LAME DEER, Mont. (AP) — A wildfire bore down on rural southeastern Montana towns Thursday as continuing hot, dry weather fanned the flames.
Several thousand people in Montana remained under evacuation orders as the Richard Spring Fire advanced across the sparsely-populated Northern Cheyenne Indian Reservation.
Primed by heavy, swirling winds and hot temperatures, the Montana fire spread in multiple directions, torching trees and sending off embers that propelled the flames across the dry landscape.
The blaze began Sunday and winds gusting up to 56 miles per hour (90 kilometres per hour) caused it to explode across more than 260 square miles (670 square kilometers) by Thursday.
The fire had crept within about 2 miles (3.2 kilometers) of the eastern edge of the evacuated town of Lame Deer, leaping over a highway where officials had hoped to stop it.
After a second fire ignited just west of the town and quickly spread, tribal officials late Wednesday urged residents who did not heed the initial evacuation order to flee. Busses were being brought in to move people to a school in the community of Busby, about 15 miles (24 kilometers) away.

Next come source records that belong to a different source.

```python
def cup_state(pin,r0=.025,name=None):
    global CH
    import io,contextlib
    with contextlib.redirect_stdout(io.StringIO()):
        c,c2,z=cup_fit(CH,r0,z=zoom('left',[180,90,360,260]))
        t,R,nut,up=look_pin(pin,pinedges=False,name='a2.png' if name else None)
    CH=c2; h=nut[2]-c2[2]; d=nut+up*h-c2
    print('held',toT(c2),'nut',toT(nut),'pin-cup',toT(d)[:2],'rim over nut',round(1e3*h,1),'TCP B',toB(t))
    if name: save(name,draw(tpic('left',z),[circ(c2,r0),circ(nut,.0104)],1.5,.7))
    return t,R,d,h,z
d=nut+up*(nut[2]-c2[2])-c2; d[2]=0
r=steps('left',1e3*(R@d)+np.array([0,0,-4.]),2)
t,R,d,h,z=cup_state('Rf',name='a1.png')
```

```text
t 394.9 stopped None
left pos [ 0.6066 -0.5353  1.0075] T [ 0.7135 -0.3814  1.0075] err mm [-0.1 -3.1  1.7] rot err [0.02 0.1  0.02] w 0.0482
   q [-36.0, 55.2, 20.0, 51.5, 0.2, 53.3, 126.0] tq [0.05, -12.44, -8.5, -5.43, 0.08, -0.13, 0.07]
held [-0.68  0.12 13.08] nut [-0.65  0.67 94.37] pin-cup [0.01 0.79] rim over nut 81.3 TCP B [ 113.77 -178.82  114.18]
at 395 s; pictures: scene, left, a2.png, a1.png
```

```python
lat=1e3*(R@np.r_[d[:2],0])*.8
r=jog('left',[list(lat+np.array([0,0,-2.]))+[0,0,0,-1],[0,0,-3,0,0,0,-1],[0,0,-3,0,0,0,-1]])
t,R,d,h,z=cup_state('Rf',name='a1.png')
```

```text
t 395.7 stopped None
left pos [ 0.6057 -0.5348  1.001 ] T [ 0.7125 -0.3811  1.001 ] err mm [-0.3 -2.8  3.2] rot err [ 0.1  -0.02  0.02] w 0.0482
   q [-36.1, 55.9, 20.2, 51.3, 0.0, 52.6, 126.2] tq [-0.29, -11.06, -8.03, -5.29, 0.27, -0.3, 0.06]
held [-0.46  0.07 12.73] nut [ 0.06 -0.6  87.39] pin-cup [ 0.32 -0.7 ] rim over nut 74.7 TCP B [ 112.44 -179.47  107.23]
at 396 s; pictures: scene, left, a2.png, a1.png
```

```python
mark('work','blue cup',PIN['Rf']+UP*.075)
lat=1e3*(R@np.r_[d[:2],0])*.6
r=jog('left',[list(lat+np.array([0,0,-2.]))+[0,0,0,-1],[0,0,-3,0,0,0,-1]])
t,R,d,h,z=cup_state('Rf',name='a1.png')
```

Firefighters worked into early Thursday morning on hills around Lame Deer to keep the blaze from destroying houses, officials said.
There were no immediate damage reports about buildings.
Also ordered to leave were about 600 people in and around Ashland, a small town just outside the reservation. Local, state and federal firefighters were joined by ranchers using their own heavy equipment to carve out fire lines around houses.
Cooler weather and less wind was in the weather forecast for southeastern Montana Thursday, the National Weather Service said. That could give firefighters brief relief before a ridge of high pressure moves into the area and pumps temperatures into the 90s over the weekend.